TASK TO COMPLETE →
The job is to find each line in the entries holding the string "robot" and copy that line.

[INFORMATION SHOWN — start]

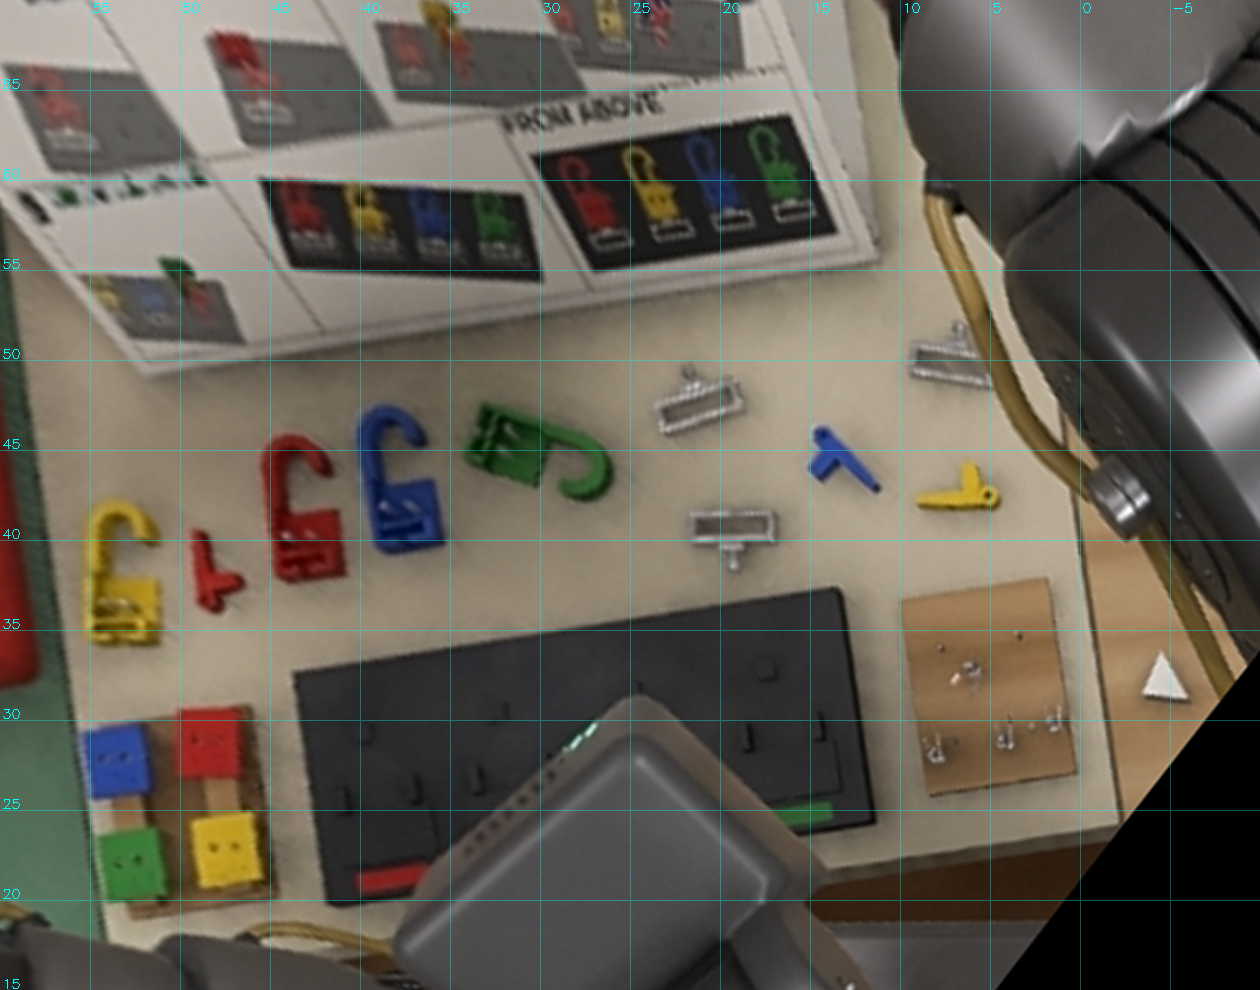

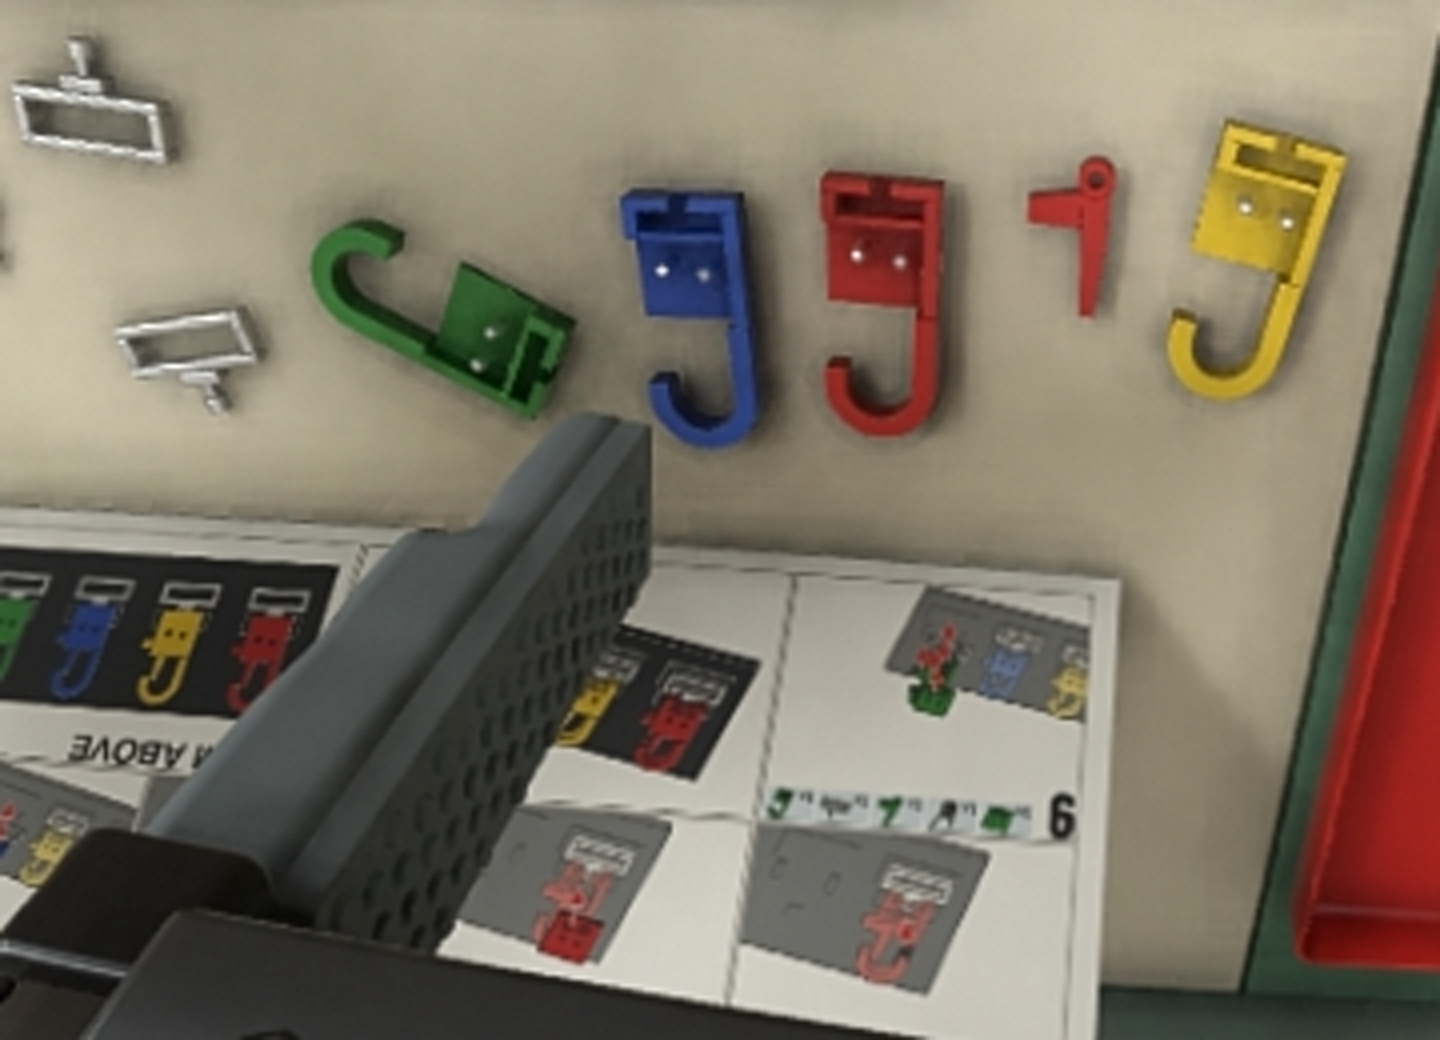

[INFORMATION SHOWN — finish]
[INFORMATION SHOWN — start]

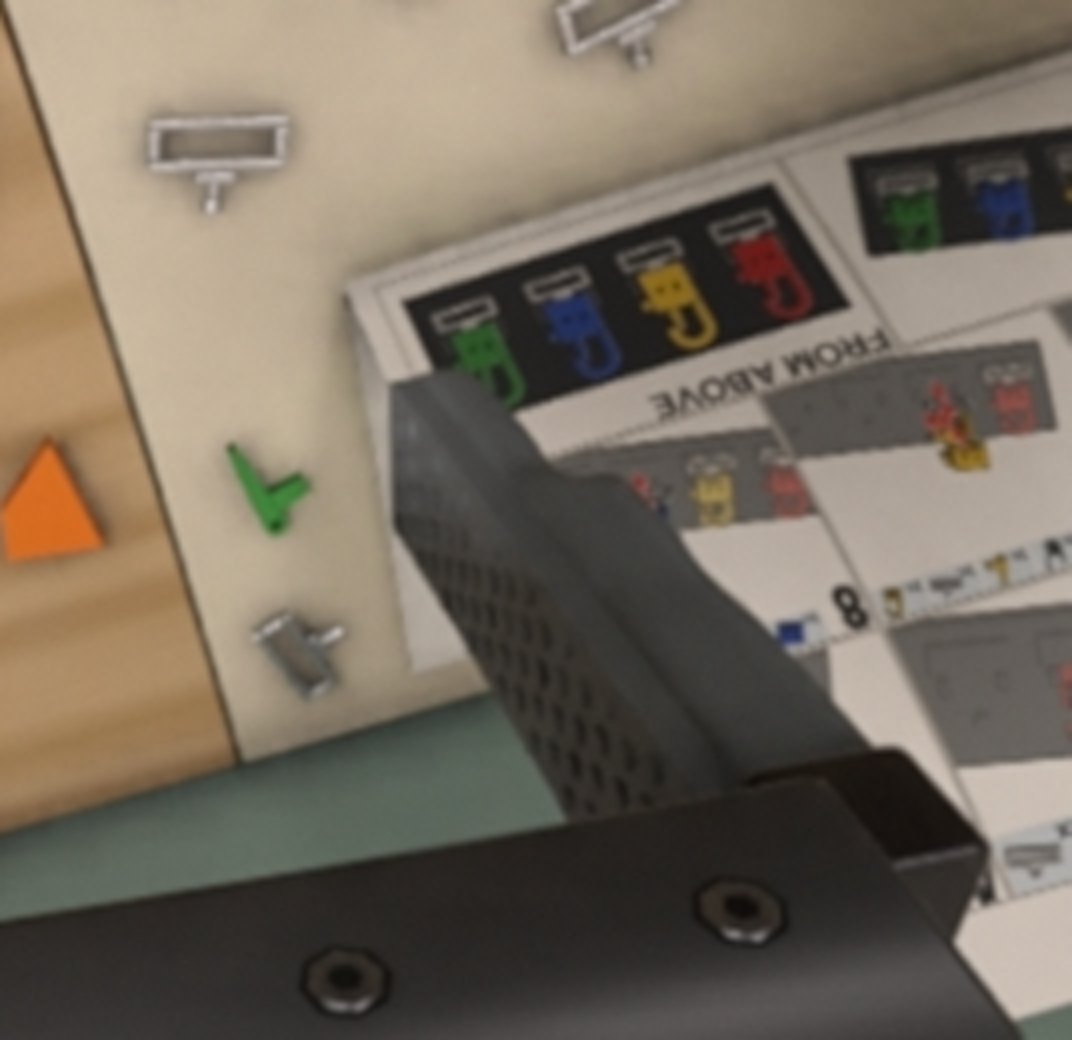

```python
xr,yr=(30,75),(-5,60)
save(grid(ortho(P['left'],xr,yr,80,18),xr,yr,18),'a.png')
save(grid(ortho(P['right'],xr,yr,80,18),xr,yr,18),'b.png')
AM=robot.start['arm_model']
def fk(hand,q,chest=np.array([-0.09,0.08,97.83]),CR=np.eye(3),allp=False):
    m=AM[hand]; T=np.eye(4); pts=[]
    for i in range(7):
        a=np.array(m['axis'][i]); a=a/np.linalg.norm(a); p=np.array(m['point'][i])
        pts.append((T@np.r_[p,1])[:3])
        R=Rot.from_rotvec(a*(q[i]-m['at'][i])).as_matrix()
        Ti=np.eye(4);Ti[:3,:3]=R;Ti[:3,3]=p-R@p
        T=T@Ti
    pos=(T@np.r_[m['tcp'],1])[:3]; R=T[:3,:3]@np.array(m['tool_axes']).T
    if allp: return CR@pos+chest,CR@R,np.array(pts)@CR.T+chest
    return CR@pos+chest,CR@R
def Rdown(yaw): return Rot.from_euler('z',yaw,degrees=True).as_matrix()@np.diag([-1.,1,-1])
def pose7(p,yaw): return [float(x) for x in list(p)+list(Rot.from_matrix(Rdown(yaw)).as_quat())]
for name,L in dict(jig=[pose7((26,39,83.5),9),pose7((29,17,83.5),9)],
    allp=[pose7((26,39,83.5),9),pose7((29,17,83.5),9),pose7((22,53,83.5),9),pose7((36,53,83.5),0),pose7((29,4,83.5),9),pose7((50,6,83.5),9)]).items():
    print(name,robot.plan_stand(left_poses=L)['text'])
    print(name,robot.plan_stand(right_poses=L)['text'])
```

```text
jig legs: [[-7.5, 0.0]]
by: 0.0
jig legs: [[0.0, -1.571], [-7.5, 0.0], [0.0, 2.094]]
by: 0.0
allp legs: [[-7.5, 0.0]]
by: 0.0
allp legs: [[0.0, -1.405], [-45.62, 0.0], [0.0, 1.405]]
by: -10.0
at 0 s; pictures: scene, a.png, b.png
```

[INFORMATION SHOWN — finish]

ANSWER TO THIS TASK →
AM=robot.start['arm_model']
    print(name,robot.plan_stand(left_poses=L)['text'])
    print(name,robot.plan_stand(right_poses=L)['text'])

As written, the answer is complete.